A quality of a dream farm would be housing ideally – and housing that we can afford. I’m not expecting it for free, but I think it should be affordable. 


  • Farm lunches – I think it is a necessity to eat once a week. 
  • Free produce – duh.  If that’s not a given, shame on them. Value added product discounts, employee discounts. When I say value added, I mean local honey, pickles, local milk. If the farm stand sells it, your employees should get discounts, they should not be paying full price at all. If you expect your employees to represent the farm with branding, you better be providing that, they should not be paying for that. 
  • Time to educate employees of the WHY behind what we’re doing. Also time for employees to participate in community education. There are a lot of different things every state will do – making sure that the farm is aware of that and giving that time for the apprentices to learn from other farms and other areas.
  • In addition, there should be opportunities for community involvement. For example, attending a local protest, especially if it’s nature related and environmental issues.

The farm that I was referring to earlier actually brought me to my first protest. It was against Monsanto. This is something they believed in and wanted to talk about. And they believed that if their staff believed in it, they wanted to give us time to partake in it. 

Wages! I just think ag wages are absurd.

Farming is one of the most important things we have going on for humans. Agriculture is substantial when we talk about earth, our ecosystem, what’s happening now. It matters. The people who are out there are working for disgusting wages.

When I started farming, the minimum wage was $8/hr. I don’t understand how people are living like that. I had left landscaping making $24/hr and that was years ago so that rate was going up.
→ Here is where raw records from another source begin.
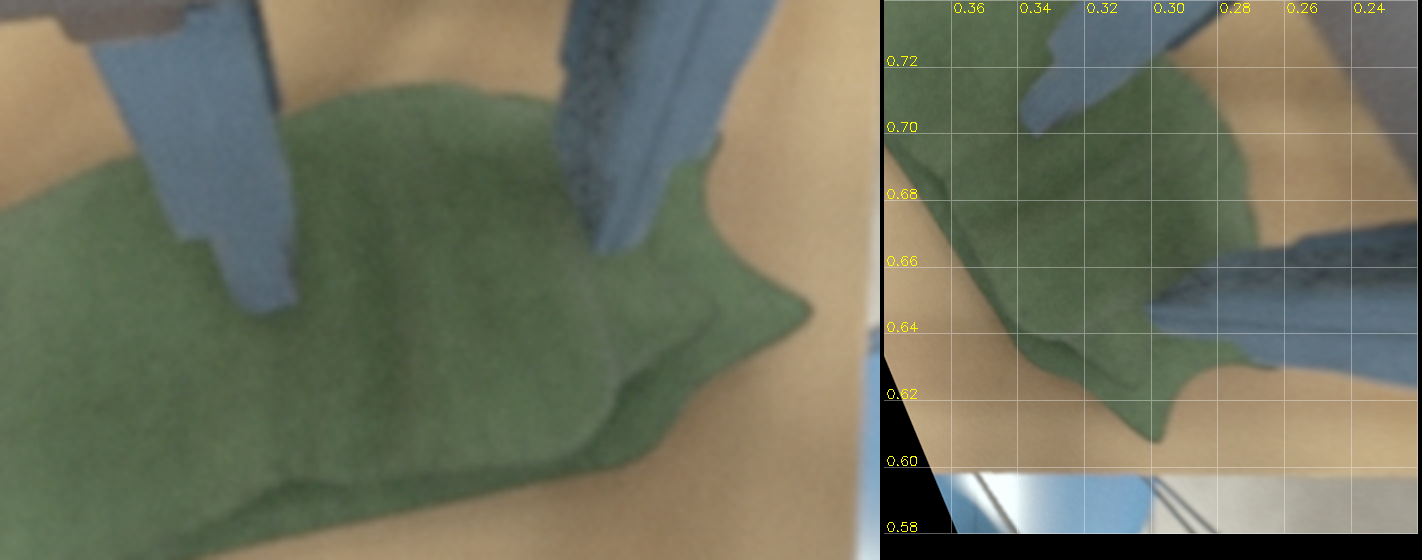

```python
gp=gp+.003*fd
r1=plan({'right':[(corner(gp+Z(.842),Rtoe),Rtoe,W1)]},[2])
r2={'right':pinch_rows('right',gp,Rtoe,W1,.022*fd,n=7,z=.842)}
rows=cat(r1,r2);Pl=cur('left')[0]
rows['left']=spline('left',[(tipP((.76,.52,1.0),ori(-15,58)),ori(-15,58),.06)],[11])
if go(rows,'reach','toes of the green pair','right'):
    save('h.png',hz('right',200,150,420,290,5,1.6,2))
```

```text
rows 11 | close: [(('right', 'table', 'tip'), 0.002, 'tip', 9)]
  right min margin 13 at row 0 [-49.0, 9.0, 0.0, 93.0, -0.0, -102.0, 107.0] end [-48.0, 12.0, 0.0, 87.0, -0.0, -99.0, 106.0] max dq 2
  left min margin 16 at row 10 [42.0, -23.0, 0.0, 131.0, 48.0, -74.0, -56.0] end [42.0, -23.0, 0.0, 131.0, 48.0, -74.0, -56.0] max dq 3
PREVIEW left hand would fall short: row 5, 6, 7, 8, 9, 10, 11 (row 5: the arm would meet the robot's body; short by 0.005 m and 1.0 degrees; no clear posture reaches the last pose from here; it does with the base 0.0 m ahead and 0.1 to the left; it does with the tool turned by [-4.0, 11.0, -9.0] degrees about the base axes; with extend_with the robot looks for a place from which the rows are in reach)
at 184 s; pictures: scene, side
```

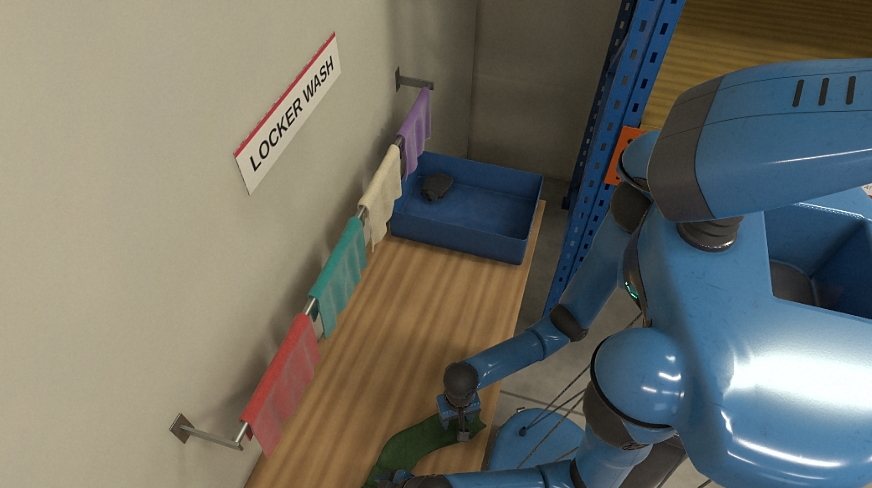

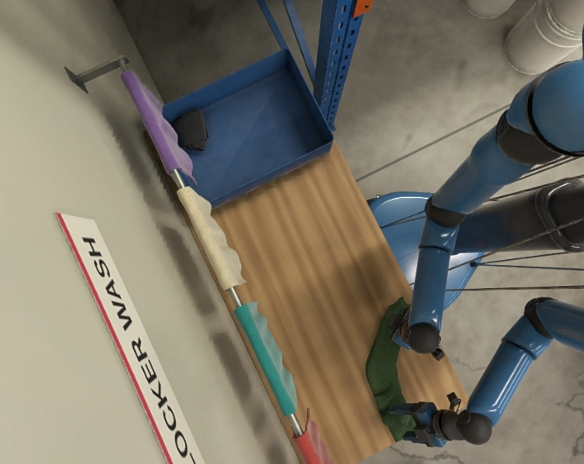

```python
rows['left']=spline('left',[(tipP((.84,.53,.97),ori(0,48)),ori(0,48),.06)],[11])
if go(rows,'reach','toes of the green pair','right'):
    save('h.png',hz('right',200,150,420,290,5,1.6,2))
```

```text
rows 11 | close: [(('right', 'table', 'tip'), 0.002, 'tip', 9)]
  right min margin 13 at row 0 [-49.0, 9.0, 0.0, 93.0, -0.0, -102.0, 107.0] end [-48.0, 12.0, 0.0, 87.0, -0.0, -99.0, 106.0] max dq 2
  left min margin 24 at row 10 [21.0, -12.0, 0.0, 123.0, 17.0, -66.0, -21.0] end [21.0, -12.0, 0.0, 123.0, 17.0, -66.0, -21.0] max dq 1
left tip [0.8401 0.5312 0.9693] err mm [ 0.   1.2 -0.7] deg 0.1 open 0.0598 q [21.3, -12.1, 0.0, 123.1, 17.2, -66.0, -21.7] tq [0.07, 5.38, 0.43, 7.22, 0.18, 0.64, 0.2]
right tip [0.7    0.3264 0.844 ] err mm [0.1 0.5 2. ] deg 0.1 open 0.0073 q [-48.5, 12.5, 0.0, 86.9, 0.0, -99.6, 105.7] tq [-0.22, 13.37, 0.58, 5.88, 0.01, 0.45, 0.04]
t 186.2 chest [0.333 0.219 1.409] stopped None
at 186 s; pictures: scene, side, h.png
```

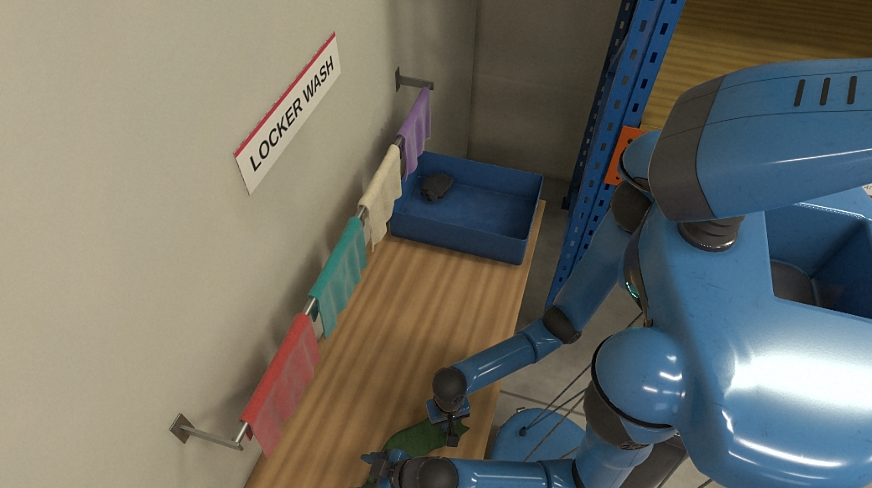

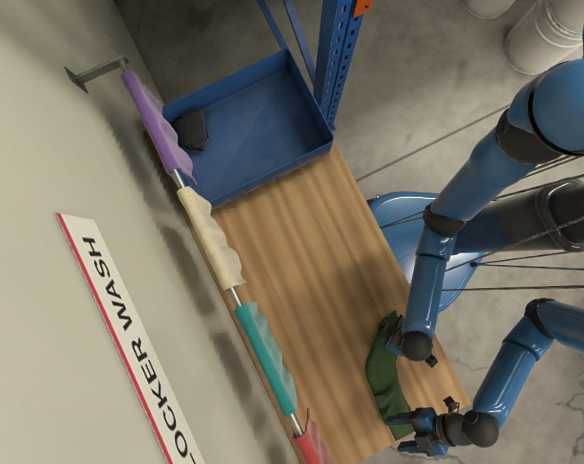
I quit that because I found a farm that would take me as an apprentice making $8/hr and they still expected me to pay rent. None of those things added up to making it possible. When I left, I left because I wasn’t making enough money, but I was the farm crew leader, farm stand manager and house manager and I had a local job at a restaurant. Still, I wasn’t making ends meet and definitely didn’t have enough money for insurance. Wages are outlandish. 

I know the bottom lines of what owners are living with and dealing with. A lot of owners of farms are not actually making REAL profit per se. A lot of owners aren’t even paying themselves. I understand it’s not always on the owners, but it’s also our government and ag wages.

That bottom line needs to get moved.

And there needs to be more community support of local farms and organic farms.

It’s so expensive for farms to farm organically, even just to pay for the certification. A lot of people aren’t paying for local produce because it looks imperfect – this unnecessary value we put on perfect produce. Supporting local produce will ultimately benefit the community and provide higher wages for workers.

We need to support the process. 

What keeps me coming back is knowing that farmers need help.

Knowing that there is something that they can’t do alone. You always need an extra set of hands.

And, just the love of the plants and the land and learning something new in every scenario.

If you’re helping all these different farmers you’re always learning something new – why something happens in one location but not in another. Recognizing patterns in nature. It’s amazing to watch all of those things happen and keep learning. 

Also I would say – the physical work. I’m not an exercise person. I’m not a fan of going to gyms.

Farming is my exercise, my labor.

Even a lazy farmer is a hard worker compared to the average individual out there. 

One hundred percent. I definitely do call myself a farmer.

To me I think that it’s a way of life whether you’re actively doing it day to day, or if you’ve stepped away from it for a bit. Once you’ve done it and you’re into it, that’s just who you are.